Nasional

Kemiskinan Melahirkan Stunting, Wapres: Putus Mata Rantai Kemiskinan

Tidak semua anak balita stunted berasal dari kalangan masyarakat miskin, tapi secara persentase lebih banyak berasal dari kalangan masyarakat miskin. Menurut Wakil Presiden Jusuf Kalla, harus ada upaya bersama dalam memotong rantai kemiskinan dan stunting di Indonesia.

Stunting merupakan kondisi kekurangan gizi pada balita yang berlangsung lama (kronis) yang  menyebabkan terhambatnya perkembangan otak dan tumbuh kembang anak. Kondisi ini menyebabkan perkembangan otak dan fisik terhambat, rentan terhadap penyakit, sulit berprestasi, dan saat dewasa mudah menderita obesitas sehingga berisiko terkena penyakit jantung, diabetes, dan penyakit tidak menular lainnya.

Kemiskinan Melahirkan Stunting, Wapres: Putus Mata Rantai Kemiskinan

Selain disebabkan kekurangan gizi pada 1.000 hari pertama kehidupan, dari janin sampai usia 24 bulan, stunting juga disebabkan pola hidup dengan sanintasi yang buruk.

Menurut Wapres, kemiskinan menyebabkan keluarga kekurangan asupan gizi dan menyediakan sanitasi yang sehat. Kondisi ini menyebabkan kasus stunted tinggi. Stunted menyebabkan kualitas hidup masyarakat buruk sehingga rentan dengan miskin. Kemiskinan melahirkan stunting.

“Harus ada upaya bersama memotong rantai kemiskinan dan stunting. Jika tidak, kasus stunting tetap tinggi,” katanya saat memberikan sambutan pada Stunting Summit “Bersama Cegah Stunting” di Hotel Borobudur Jakarta, Rabu 28 Maret 2018.

Upaya bersama yang dimaksud, harus melibatkan seluruh potensi yang ada seperti agamawan, kepala daerah, kepala desa, akademisi, tenaga kesehatan, budayawan, instansi swasta dan sebagainya. Dalam kesempatan tersebut, ditampilkan pula Dendang Karungut, yakni sastra lisan Dayak dengan iringan kecapi. Mereka menyanyikan lagu soal bidan lewu, dukun bayi yang membantu promosi soal stunting.
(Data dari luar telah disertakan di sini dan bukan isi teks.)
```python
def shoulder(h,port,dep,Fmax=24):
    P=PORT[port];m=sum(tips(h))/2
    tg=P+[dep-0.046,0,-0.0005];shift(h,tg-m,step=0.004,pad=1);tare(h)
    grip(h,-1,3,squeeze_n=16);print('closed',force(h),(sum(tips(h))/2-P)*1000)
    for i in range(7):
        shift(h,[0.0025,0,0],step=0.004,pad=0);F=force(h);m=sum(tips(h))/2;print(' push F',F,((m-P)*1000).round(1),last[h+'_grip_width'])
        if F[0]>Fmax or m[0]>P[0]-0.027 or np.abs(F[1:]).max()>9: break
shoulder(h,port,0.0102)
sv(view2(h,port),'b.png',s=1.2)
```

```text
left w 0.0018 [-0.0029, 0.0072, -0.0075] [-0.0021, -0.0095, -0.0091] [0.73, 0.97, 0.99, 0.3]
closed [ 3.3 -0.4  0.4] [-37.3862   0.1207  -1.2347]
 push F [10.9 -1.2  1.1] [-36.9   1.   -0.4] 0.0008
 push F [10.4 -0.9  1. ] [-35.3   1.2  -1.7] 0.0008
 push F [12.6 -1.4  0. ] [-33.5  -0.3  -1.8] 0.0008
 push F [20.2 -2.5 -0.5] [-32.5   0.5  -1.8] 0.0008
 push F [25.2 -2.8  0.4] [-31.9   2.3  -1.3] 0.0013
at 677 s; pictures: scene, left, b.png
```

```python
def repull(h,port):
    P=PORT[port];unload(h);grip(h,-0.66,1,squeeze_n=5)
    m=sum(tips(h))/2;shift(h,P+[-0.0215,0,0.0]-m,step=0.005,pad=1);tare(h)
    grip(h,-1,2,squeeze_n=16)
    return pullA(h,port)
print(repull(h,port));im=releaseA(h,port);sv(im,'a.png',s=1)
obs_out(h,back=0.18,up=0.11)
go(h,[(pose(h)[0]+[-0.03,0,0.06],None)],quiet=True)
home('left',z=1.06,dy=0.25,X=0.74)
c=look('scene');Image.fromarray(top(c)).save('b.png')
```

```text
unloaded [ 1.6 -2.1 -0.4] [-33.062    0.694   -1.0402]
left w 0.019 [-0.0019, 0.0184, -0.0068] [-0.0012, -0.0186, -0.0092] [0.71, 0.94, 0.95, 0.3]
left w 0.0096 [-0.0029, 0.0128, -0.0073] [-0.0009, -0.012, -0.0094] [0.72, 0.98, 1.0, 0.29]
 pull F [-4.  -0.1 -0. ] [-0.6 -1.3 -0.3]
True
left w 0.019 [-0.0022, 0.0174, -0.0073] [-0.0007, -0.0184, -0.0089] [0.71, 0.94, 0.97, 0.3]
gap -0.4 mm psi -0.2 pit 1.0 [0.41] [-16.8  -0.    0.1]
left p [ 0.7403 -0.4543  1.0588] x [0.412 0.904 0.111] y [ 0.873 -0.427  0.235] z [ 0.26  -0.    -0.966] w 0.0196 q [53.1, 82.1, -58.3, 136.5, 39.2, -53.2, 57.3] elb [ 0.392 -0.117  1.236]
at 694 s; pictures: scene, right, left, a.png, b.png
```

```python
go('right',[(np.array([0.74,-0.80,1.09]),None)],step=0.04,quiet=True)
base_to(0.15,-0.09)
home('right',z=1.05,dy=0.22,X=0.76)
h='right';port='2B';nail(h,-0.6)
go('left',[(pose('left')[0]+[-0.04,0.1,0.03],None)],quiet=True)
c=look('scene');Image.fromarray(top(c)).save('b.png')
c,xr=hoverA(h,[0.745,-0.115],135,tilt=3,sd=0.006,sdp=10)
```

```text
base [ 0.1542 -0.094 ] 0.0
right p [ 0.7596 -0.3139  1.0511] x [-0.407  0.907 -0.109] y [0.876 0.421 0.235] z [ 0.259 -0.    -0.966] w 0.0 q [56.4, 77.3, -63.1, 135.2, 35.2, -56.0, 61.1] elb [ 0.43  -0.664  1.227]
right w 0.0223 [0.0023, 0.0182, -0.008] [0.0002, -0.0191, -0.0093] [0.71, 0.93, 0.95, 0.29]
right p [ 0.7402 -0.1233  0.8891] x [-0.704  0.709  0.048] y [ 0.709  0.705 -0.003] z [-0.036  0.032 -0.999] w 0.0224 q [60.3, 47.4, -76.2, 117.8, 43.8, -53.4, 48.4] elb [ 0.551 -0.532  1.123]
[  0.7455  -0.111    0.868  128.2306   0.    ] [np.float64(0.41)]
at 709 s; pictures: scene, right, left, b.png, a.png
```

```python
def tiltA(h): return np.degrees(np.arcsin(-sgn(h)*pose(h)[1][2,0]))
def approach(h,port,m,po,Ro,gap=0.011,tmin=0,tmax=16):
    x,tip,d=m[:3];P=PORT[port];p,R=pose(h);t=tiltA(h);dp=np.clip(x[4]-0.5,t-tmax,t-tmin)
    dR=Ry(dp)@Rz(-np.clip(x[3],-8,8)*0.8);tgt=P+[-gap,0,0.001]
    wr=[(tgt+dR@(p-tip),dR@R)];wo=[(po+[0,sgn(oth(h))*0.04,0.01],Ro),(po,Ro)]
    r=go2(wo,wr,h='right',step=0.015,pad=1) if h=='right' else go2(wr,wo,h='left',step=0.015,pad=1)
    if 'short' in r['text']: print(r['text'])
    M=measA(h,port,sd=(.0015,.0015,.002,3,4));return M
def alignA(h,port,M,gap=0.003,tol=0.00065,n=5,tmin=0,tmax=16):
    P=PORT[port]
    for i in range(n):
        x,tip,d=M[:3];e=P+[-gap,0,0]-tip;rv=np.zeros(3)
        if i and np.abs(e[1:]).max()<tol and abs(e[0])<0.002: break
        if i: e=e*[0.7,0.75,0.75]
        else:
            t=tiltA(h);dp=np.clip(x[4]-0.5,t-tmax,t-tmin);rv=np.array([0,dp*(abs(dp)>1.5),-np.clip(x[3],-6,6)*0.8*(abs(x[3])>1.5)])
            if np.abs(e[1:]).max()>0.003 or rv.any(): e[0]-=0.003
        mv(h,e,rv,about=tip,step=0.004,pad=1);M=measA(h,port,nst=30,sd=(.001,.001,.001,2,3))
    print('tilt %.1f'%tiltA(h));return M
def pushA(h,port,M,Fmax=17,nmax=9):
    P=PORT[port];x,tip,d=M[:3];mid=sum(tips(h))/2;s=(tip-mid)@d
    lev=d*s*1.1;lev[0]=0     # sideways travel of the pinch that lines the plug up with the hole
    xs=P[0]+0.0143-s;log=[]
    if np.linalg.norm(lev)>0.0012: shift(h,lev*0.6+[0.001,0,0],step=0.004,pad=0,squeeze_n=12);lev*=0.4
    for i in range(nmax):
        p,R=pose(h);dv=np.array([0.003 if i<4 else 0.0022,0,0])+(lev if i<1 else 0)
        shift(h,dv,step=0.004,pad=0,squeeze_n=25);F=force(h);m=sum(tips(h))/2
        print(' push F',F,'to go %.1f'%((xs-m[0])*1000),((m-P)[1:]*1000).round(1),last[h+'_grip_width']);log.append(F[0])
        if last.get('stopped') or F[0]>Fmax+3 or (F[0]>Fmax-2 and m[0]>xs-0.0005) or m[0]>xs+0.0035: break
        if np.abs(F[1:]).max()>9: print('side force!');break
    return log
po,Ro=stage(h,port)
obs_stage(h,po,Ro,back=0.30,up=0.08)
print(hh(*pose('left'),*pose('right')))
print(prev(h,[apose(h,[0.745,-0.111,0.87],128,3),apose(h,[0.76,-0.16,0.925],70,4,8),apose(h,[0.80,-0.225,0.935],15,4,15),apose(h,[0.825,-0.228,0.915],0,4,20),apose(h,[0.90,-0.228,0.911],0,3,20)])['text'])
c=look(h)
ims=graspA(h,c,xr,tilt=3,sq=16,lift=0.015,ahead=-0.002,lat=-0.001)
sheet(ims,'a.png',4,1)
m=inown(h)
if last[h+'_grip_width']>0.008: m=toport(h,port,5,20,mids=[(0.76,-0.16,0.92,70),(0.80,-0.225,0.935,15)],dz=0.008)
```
Wapres juga berharap para kepala daerah memberikan penghargaan kepada kepala desa yang berhasil menurunkan angka stunting di desanya. Sampai kini, Indonesia belum berhasil mengatasi masalah stunting.

Saat ini, sebanyak 9 juta atau lebih dari sepertiga jumlah balita (37,2%) di Indonesia menderita stunting. Kondisi ini dapat disebut sudah gawat darurat. Dengan jumlah penderita sebesar itu, Indonesia hanya sedikit lebih baik dari Kamboja (41%),  Laos (44%) dan Timor Leste (58%) yang mengalami masalah stunting di kawasan Asia Tenggara.

Sementara itu, dari laporan Riset Kesehatan Dasar (Riskesdas) Kementerian Kesehatan pada 2013, penderita stunting tertinggi terdapat di Nusa Tenggara Timur sebanyak 51,73%. Jumlah ini diikuti oleh Sulawesi Barat (48,02%), Nusa Tenggara Barat (45,26%), Kalimantan Selatan (44,24%), dan Lampung (42,63%). Adapun masalah stunting terendah berada di Kepulauan Riau, Yogyakarta, DKI Jakarta, dan Kalimantan Timur dengan angka kurang dari 30%.